Zinc Accumulation in Indian Mustard as Influenced by Nitrogen and Phosphorus Nutrition

Abstract

Mineral nutrition influences plant growth and absorption of elements, which are two factors that influence the accumulation of elements in plant tissues. Proper nutrition may enhance zinc (Zn) accumulation in plants and their potential for land remediation by phytoextraction. Objectives of this study were to determine the effects of nitrogen (N) and phosphorus (P) supply on growth and Zn accumulation by Indian mustard (Brassica juncea Czern.) under simulated Zn‐contaminated conditions. In a factorial experiment, B. juncea (accession 426308) was supplied with five levels of N (50, 150, 250, 350, and 450 mg L−1) in combination with four levels of P (5, 20, 35, and 50 mg L−1) for 3 weeks in solution culture. All solutions contained 3.0 mg Zn L−1, a level of Zn determined to cause Zn toxicity in B. juncea. Although plants had a mean leaf Zn concentration of 639 µg g−1, they did not exhibit symptoms of Zn toxicity (chlorosis of young leaves). Shoot dry mass increased from 9.6 to 14.0 g plant−1 with increasing supply of N up to 150 mg N L−1, but higher levels of N supply did not increase shoot mass further. Plant growth was not influenced by the supply of P in solutions.

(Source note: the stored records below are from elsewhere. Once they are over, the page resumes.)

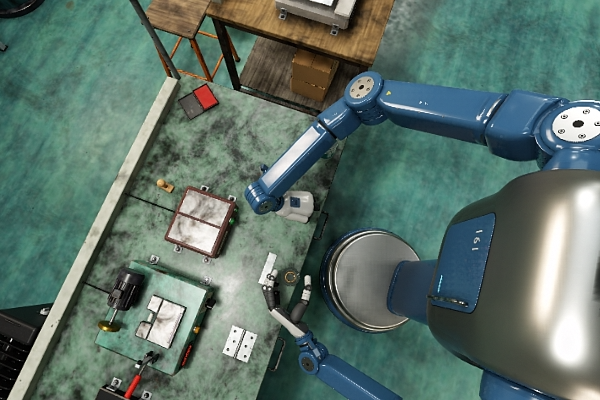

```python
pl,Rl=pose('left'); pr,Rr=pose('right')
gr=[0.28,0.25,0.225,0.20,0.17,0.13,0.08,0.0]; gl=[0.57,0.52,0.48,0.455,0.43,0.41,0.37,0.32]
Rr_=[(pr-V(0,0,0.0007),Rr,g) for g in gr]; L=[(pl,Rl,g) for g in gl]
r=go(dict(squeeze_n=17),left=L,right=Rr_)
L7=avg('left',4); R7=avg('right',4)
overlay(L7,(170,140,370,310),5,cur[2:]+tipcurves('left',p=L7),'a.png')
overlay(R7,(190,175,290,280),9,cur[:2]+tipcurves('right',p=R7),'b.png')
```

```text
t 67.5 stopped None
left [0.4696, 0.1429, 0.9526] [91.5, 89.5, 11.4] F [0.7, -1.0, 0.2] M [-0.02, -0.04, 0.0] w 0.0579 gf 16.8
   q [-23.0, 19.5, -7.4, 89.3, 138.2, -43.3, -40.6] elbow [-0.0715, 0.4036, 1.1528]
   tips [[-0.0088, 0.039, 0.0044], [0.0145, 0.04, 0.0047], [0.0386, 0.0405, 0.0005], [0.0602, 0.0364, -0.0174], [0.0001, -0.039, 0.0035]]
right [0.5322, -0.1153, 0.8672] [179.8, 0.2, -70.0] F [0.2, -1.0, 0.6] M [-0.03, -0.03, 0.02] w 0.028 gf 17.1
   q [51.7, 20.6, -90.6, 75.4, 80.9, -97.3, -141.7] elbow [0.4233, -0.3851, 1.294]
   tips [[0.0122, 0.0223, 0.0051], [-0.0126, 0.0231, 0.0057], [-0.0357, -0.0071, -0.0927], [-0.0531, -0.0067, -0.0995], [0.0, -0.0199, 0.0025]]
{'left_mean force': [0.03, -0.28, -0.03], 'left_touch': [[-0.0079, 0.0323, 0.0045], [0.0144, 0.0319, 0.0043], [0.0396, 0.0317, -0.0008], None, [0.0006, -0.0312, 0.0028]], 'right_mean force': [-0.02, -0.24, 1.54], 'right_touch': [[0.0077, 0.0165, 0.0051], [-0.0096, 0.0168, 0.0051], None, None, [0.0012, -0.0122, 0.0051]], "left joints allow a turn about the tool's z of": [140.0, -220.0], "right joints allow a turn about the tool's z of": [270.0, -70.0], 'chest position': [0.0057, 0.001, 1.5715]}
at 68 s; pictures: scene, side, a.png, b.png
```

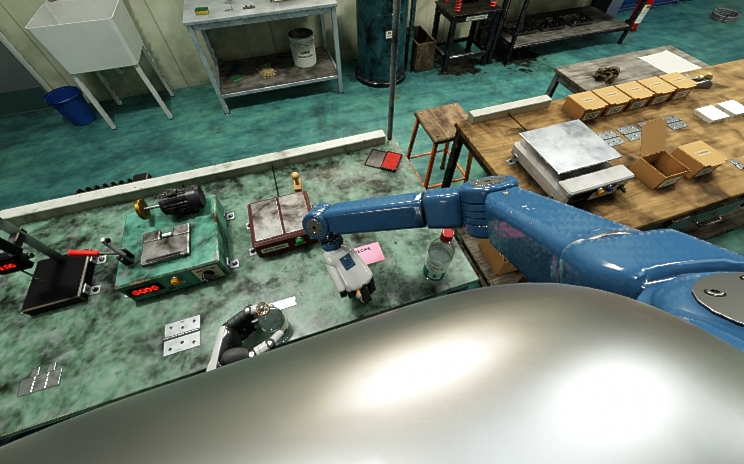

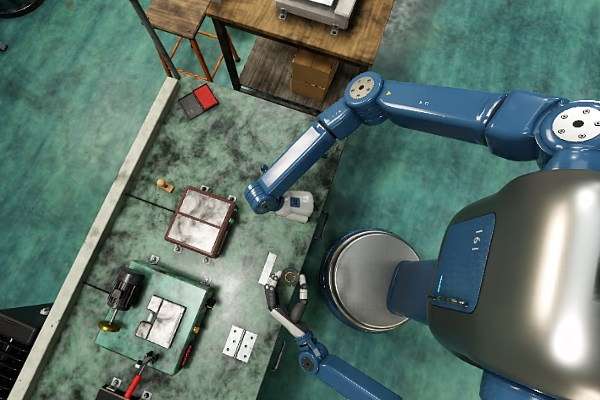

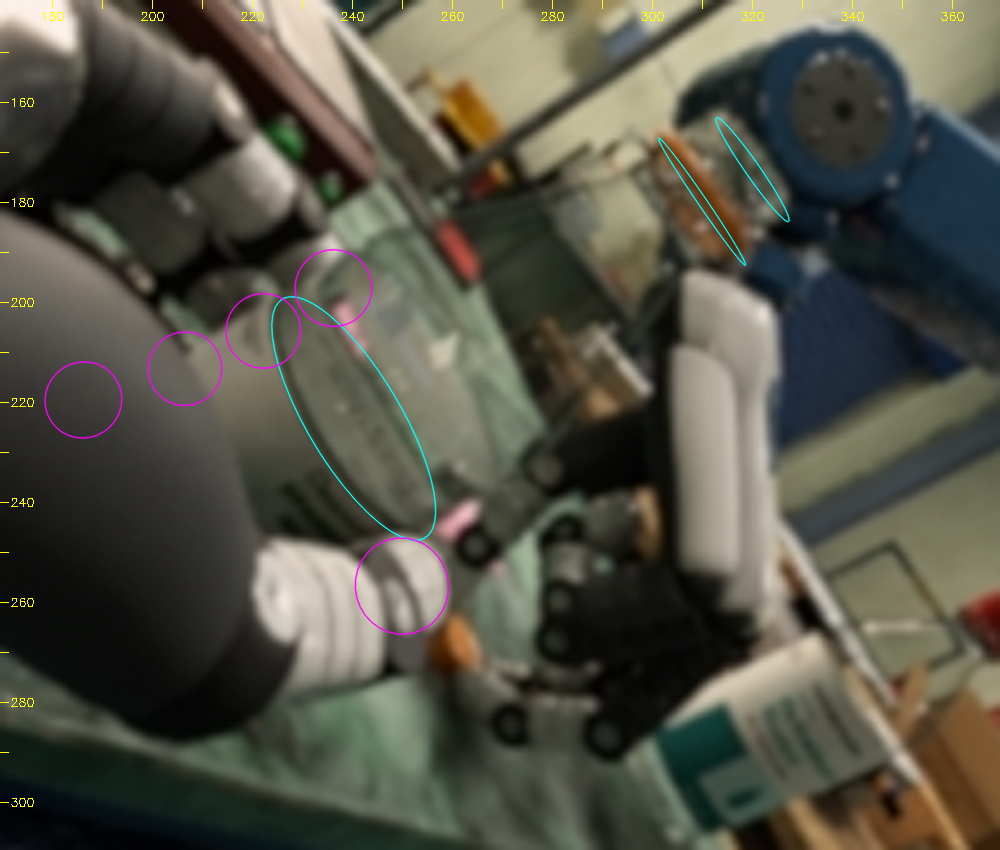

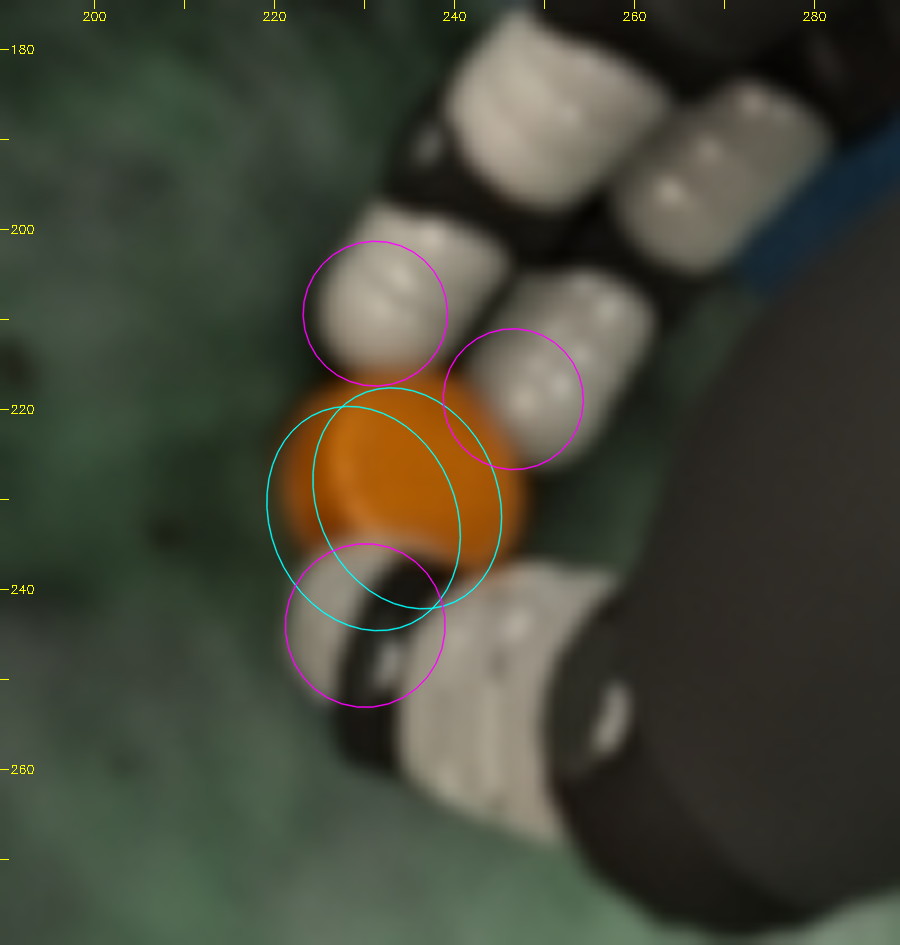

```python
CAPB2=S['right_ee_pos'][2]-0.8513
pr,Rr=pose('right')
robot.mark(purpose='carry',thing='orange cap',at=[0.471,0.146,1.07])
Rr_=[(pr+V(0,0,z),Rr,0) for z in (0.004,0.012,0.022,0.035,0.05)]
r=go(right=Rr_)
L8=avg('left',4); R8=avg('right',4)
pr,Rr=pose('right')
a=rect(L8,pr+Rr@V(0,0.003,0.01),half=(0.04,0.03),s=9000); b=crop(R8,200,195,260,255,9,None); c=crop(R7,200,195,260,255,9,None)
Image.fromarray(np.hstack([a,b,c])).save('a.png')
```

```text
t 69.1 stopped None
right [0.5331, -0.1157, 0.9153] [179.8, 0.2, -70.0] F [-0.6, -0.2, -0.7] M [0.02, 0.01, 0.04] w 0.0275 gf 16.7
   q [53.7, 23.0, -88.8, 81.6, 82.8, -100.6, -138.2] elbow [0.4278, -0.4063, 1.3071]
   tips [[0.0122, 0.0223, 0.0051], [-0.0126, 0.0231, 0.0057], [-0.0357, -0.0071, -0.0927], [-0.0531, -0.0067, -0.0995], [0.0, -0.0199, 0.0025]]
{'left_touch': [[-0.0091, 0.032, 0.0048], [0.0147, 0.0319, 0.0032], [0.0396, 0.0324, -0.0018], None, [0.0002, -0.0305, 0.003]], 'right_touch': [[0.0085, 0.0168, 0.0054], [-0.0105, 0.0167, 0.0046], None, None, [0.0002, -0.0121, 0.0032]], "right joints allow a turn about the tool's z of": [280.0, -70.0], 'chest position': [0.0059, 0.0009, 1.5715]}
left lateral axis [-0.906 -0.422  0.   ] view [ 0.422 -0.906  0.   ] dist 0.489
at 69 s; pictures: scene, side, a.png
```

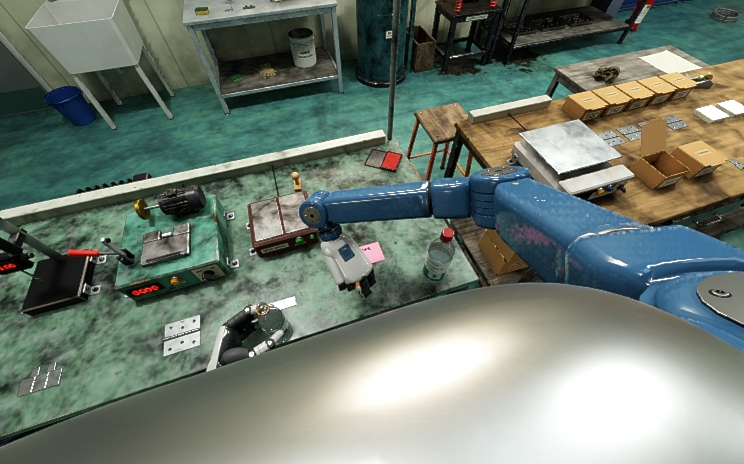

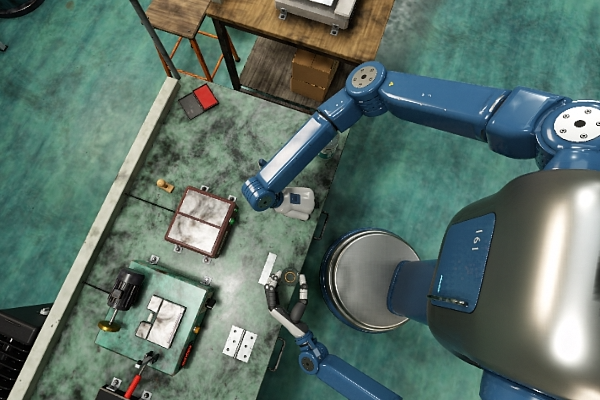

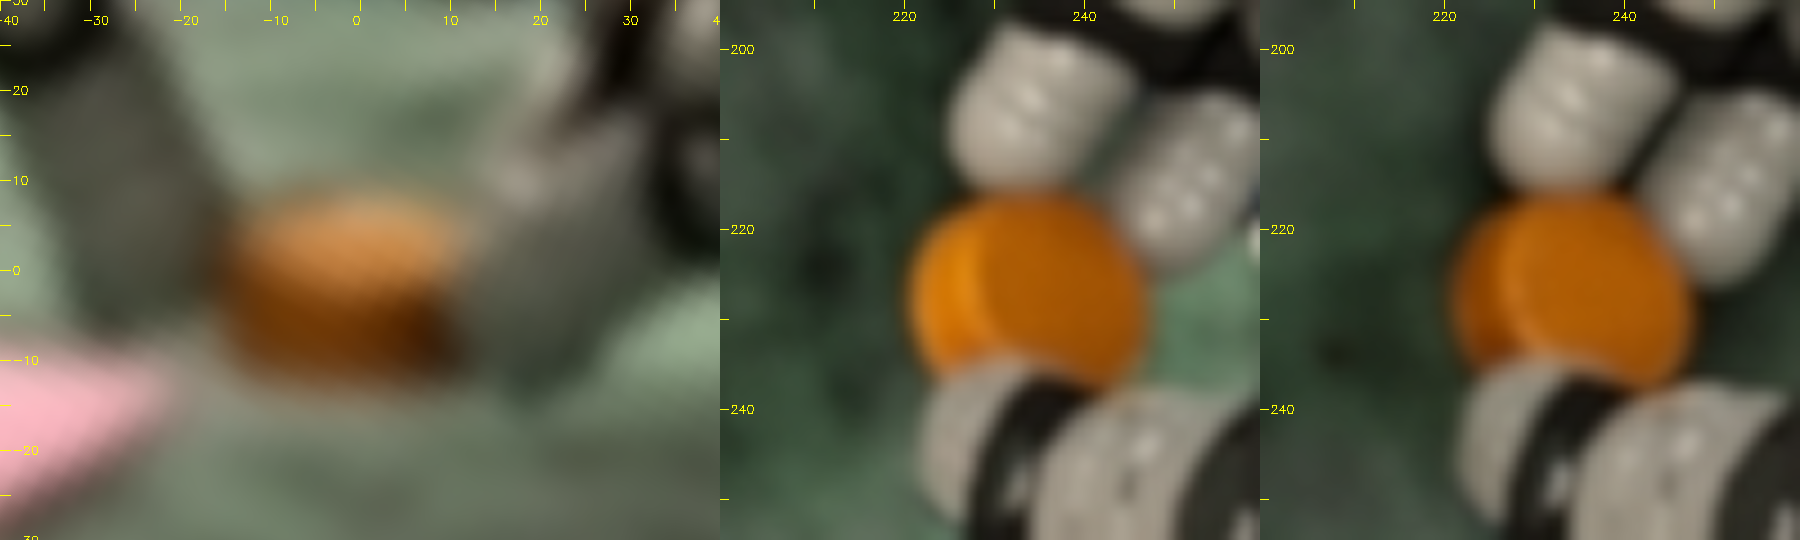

Mean shoot Zn concentration increased from 483 to 680 µg g−1 as the N concentration in solution increased from 50 to 350 mg N L−1, and shoot Zn concentration increased from 580 to 674 µg g−1 as the P supply in solution increased from 5 to 50 mg L−1. Total Zn accumulation (mg plant−1) in B. juncea shoots increased by 100% (from 4.6 to 9.3 mg Zn plant−1) as the supply of N increased from 50 to 350 mg L−1 and by 20% (from 7.3 to 8.8 mg Zn plant−1) as the supply of P increased from 5 to 50 mg L−1. Iron concentrations in B. juncea roots increased, and concentrations in leaves decreased with increasing supply of P, indicating that plants may be more prone to Fe deficiency with increased P fertility. Results suggest that N fertility, and to a lesser extent P fertility, can be used to increase the Zn phytoextraction potential of B. juncea.